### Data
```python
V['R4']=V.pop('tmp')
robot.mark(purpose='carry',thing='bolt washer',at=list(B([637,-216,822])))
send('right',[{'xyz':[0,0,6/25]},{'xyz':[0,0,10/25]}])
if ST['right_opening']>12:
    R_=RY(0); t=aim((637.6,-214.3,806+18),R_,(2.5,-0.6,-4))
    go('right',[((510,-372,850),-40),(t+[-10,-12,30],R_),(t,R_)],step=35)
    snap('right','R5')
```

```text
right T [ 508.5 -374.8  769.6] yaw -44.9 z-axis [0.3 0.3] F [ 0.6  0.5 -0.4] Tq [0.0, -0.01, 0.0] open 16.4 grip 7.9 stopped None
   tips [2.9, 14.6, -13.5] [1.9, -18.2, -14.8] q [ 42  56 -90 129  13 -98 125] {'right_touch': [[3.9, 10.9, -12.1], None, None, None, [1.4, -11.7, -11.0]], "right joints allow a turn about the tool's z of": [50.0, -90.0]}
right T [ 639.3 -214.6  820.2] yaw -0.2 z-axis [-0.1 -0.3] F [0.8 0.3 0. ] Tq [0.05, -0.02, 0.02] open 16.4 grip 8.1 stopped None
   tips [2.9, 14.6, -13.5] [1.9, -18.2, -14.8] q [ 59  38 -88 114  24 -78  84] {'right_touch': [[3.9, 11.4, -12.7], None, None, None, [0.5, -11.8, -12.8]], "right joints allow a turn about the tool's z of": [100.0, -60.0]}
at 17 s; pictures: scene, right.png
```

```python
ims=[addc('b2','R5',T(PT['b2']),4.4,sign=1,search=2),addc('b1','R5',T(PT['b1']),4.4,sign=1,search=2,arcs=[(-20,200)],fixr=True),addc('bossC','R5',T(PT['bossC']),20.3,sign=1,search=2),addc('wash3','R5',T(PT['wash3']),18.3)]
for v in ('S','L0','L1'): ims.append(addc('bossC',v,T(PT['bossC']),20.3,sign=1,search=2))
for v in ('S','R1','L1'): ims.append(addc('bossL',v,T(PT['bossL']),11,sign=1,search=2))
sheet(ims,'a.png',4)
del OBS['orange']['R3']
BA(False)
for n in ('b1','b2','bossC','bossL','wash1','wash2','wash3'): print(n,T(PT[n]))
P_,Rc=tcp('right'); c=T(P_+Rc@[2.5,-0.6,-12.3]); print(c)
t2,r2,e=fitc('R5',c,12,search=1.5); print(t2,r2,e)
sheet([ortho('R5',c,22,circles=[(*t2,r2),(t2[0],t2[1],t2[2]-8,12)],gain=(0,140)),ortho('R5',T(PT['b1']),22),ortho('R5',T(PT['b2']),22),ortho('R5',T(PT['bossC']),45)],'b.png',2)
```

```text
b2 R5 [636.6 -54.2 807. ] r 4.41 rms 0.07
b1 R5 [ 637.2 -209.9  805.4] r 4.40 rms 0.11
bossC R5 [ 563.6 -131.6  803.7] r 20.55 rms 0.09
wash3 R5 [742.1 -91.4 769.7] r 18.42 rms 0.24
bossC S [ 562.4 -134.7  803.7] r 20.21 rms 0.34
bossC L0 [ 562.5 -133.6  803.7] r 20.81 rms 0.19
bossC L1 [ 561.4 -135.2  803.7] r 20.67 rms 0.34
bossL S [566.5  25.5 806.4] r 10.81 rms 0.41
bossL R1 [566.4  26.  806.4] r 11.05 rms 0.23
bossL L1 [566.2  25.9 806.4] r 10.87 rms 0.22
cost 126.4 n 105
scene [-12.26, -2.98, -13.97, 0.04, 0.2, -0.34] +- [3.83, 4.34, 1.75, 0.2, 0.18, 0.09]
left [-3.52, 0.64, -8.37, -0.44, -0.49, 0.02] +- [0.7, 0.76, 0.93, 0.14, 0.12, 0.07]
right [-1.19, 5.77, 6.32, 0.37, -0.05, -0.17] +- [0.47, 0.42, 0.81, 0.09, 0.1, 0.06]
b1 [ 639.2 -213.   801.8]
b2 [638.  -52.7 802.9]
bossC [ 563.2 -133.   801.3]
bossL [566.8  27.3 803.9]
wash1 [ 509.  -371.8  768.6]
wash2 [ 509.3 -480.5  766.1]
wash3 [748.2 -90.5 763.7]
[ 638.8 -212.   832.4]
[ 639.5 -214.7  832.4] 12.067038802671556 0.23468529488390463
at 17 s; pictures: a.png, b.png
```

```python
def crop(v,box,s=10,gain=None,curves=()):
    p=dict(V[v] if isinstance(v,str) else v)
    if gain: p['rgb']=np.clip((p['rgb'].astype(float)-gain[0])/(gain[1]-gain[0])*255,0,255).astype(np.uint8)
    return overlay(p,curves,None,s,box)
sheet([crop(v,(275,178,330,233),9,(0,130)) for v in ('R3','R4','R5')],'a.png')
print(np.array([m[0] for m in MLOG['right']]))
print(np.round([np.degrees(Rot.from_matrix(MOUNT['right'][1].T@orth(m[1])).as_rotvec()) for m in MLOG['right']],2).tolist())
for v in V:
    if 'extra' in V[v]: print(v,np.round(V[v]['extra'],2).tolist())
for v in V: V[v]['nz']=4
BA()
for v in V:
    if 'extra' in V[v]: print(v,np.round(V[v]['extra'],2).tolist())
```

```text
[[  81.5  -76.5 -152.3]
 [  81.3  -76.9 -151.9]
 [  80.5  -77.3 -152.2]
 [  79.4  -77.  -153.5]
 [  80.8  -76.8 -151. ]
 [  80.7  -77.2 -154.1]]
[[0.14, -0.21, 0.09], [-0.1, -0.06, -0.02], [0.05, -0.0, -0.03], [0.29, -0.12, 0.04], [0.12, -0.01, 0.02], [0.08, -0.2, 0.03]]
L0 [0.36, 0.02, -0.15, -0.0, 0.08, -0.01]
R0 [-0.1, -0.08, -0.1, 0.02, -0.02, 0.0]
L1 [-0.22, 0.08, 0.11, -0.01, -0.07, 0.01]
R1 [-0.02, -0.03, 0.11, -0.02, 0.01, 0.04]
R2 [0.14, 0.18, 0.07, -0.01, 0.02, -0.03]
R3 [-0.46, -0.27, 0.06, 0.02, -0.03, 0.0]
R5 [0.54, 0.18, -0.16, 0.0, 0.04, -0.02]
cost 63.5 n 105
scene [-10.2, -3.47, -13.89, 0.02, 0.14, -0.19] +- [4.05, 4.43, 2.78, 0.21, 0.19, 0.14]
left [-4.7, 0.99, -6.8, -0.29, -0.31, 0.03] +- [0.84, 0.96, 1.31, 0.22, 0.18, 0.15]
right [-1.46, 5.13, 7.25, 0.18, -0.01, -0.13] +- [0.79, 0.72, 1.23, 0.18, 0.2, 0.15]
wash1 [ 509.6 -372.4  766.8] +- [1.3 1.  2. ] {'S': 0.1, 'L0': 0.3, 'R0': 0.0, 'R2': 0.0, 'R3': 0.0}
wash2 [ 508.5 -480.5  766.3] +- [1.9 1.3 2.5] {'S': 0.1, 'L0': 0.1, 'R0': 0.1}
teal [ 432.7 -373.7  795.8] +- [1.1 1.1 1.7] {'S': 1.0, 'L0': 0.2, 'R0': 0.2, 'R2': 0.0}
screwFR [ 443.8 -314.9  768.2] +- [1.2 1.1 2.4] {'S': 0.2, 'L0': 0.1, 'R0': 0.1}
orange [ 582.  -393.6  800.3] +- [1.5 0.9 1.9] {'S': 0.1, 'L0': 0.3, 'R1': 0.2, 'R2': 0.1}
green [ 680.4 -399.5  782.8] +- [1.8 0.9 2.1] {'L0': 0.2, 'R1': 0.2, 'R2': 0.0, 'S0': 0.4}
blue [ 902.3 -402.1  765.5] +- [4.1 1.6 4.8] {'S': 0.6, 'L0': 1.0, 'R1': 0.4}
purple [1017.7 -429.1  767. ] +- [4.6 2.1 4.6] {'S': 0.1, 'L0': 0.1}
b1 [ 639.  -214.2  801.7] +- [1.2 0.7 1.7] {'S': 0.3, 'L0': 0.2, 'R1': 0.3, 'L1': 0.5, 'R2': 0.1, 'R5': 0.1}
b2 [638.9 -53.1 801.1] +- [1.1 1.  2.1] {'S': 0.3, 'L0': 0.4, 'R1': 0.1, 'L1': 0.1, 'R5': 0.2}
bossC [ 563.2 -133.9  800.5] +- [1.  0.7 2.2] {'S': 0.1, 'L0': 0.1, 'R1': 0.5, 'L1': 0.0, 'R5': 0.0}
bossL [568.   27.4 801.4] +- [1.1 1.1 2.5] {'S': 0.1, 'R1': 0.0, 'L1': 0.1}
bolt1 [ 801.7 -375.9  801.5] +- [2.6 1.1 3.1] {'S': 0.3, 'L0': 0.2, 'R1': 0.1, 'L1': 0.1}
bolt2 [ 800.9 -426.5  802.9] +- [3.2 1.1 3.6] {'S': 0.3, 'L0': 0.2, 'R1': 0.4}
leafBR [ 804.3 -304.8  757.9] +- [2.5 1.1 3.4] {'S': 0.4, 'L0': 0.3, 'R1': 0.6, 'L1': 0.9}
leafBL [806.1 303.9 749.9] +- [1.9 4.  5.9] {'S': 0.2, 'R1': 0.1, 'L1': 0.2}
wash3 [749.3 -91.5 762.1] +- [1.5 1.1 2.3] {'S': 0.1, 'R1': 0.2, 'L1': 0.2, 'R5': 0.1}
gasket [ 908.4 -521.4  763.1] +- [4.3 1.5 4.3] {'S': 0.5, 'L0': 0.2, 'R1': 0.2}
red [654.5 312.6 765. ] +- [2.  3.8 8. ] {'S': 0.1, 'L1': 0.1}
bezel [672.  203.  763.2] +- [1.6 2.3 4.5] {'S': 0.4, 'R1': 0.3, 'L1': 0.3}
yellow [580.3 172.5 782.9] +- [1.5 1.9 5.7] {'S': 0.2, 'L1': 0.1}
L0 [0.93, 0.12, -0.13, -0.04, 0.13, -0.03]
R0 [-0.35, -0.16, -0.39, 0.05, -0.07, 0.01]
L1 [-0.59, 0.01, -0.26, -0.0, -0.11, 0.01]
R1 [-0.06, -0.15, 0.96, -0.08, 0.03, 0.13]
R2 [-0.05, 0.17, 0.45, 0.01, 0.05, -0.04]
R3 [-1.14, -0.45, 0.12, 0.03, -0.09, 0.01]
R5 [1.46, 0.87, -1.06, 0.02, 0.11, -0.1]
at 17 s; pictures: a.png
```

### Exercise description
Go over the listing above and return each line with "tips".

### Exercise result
   tips [2.9, 14.6, -13.5] [1.9, -18.2, -14.8] q [ 42  56 -90 129  13 -98 125] {'right_touch': [[3.9, 10.9, -12.1], None, None, None, [1.4, -11.7, -11.0]], "right joints allow a turn about the tool's z of": [50.0, -90.0]}
   tips [2.9, 14.6, -13.5] [1.9, -18.2, -14.8] q [ 59  38 -88 114  24 -78  84] {'right_touch': [[3.9, 11.4, -12.7], None, None, None, [0.5, -11.8, -12.8]], "right joints allow a turn about the tool's z of": [100.0, -60.0]}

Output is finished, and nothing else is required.